Les sources divergent sur la date et le lieu de son arrestation par la Sipo-SD et la Feldgendarmerie : soit le 22 janvier 1944 à Sochaux lors d’une réunion de responsables de la Résistance au café Grangier à Sochaux (Doubs) soit le 21 janvier 1944 alors qu’il était en mission de liaison « Ferrand-Buckmaster » avec son ami Marcel Schwimmer, à Montbéliard (Doubs) suite à la mise en place d’une souricière par les Allemands dans un café servant de lieu de rendez-vous.
Il fut emprisonné à la caserne Friedrich de Belfort puis à la prison de la Butte à Besançon (Doubs) sous les motifs : « terrorisme et exécution d’un individu réputé comme collaborateur ».
Il fut jugé par le tribunal militaire allemand FK 560 de Besançon le 15 février 1944 et fut condamné à mort.
Il a été fusillé le 26 février 1944 à 7 h 30 du matin en même temps que Marcel Schwimmer, par les autorités allemandes dans l’enceinte de la citadelle de Besançon.
Il figure à ce titre sur le monument commémoratif « Aux Martyrs de la Résistance » établi dans la citadelle.
Le 29 février 1944 à 7 h 30, une messe fut célébrée en l’église Saint-Joseph de Belfort à la mémoire des fusillés, messe à laquelle participèrent aux dires du commissaire de police dans son rapport au préfet environ 2 500 personnes dont un millier de l’usine Alsthom. il fut inhumé au cimetière de Brasse à Belfort. Il fut décoré de la Médaille de la Résistance à titre posthume et obtint la mention « Mort pour la France » en décembre 1945. Son nom figure sur le monument aux morts de Belfort, sur le monument commémoratif des sapeurs-pompiers de Belfort et sur une plaque commémorative à l’Hôtel de ville de Belfort.

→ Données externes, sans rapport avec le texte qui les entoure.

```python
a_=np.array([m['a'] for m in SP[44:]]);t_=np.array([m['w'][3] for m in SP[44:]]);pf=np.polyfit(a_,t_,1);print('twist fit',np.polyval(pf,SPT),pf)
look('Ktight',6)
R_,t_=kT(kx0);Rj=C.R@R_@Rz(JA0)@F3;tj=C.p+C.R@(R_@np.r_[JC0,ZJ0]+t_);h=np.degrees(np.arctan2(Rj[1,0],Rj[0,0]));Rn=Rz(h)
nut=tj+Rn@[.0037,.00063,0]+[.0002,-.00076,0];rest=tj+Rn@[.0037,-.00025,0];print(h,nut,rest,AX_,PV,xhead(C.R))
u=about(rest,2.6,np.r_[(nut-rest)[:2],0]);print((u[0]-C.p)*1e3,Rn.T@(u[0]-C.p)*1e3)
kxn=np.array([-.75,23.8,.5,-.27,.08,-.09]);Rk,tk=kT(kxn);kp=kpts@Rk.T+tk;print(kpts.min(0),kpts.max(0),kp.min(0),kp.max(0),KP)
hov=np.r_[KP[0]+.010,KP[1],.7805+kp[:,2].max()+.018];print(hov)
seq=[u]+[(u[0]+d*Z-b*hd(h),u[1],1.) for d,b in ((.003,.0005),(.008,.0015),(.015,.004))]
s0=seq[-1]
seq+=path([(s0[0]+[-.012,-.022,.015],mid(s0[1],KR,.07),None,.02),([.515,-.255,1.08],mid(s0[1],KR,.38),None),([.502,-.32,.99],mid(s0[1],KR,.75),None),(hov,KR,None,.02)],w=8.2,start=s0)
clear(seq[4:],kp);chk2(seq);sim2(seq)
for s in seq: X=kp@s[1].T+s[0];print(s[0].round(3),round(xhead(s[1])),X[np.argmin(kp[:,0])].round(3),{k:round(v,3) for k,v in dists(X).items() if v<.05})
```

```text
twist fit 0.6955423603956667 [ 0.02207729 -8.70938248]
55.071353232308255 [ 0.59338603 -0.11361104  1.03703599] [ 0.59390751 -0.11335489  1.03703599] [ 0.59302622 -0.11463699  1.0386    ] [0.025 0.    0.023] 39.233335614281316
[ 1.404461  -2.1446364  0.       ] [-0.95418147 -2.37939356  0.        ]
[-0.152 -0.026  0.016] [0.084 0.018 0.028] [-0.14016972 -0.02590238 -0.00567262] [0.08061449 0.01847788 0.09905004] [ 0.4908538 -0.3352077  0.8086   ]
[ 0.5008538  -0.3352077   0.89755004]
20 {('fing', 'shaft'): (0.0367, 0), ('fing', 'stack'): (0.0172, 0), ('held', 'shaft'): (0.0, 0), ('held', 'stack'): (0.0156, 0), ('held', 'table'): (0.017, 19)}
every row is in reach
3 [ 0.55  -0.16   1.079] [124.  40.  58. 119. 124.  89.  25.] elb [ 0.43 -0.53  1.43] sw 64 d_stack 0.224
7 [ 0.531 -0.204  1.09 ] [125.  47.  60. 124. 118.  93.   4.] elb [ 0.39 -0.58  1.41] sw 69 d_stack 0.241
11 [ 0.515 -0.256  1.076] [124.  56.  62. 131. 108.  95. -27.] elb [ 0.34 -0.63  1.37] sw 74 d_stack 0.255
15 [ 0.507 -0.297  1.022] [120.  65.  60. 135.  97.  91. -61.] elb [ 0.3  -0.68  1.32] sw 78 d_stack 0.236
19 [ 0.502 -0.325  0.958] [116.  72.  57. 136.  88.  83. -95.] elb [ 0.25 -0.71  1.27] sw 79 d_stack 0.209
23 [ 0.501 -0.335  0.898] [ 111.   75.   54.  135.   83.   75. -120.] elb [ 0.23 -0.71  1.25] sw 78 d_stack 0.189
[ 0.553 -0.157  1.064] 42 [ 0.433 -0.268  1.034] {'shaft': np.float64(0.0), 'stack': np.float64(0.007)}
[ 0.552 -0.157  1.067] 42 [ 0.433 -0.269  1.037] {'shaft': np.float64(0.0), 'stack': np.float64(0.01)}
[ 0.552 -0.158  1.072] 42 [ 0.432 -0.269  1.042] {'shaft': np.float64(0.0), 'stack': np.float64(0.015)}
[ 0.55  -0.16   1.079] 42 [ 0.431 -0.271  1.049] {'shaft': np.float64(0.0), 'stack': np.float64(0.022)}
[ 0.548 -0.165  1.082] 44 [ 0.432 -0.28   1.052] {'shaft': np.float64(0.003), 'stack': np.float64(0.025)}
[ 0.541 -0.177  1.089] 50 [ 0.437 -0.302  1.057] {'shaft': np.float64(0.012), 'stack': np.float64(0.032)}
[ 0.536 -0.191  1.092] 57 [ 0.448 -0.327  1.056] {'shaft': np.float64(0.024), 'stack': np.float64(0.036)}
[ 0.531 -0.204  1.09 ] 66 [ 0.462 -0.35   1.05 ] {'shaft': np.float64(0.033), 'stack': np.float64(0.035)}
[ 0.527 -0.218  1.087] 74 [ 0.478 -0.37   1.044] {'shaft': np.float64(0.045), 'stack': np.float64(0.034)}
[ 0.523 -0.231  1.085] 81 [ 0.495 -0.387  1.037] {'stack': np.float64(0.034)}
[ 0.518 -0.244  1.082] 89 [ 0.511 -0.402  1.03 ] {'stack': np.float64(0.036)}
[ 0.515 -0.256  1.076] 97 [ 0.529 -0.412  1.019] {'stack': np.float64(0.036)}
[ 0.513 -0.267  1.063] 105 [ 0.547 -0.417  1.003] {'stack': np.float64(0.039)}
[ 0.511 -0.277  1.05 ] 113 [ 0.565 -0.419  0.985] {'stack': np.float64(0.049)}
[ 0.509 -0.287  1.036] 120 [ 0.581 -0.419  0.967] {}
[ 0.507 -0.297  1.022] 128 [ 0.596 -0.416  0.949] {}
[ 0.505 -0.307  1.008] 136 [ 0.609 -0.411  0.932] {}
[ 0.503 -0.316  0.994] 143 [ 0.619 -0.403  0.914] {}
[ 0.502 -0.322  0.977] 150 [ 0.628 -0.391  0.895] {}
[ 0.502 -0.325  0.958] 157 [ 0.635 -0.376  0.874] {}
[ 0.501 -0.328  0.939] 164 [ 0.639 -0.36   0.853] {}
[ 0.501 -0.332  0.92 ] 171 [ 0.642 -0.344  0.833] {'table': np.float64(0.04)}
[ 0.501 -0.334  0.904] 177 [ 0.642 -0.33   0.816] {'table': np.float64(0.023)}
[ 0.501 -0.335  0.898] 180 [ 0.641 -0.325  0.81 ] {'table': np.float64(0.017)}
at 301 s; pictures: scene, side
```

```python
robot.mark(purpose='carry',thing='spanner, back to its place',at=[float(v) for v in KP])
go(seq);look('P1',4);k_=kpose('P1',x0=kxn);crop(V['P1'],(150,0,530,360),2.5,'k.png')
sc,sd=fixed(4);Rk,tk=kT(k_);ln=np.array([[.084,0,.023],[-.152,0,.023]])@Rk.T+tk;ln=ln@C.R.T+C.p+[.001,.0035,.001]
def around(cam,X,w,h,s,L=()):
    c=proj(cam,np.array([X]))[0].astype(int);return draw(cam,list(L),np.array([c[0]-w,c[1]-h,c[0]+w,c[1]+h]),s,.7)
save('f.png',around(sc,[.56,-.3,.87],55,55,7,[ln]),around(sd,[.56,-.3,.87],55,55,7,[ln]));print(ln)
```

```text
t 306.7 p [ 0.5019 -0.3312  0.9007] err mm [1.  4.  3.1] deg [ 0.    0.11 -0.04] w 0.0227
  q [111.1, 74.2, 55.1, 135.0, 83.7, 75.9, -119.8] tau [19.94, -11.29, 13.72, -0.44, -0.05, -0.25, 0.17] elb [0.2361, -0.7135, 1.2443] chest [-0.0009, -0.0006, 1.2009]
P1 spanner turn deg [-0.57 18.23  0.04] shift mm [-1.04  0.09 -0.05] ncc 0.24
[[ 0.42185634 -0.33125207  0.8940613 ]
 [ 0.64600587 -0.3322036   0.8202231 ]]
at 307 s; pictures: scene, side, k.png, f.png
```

« Ma chère femme bien-aimée,
C’est aujourd’hui que je t’écris ma dernière lettre, car je dois mourir ce matin à 7 heures, après avoir tant espéré ; mais avant de mourir, je ne t’oublie pas, et surtout ton homme qui t’as toujours aimé, qui t’a toujours été fidèle, pense souvent à celui qui a été ton soutien dans petite vie. Cependant, j’aurais voulu avant de mourir te serrer dans mes bras et t’embrasser une dernière fois ainsi que mes enfants que j’ai tant aimés ; embrasse bien Marie-Louise, Armand, André, qui ne verront plus leur Papa.
Adieu à vous tous mes chéris, celui qui pense une dernière fois à vous. Aloïs. »
Sources

SOURCES : DAVCC, Caen (Notes Thomas Pouty). – Sites Internet : Mémorial GenWeb. – La répression de la Résistance par les autorités d’occupation et le régime de Vichy en Franche-Comté (ensemble documentaire rassemblé par les services éducatifs des archives départementales de Franche-Comté, fiche no 50) (3). — État civil. — Note de Jean-Pierre Ravery.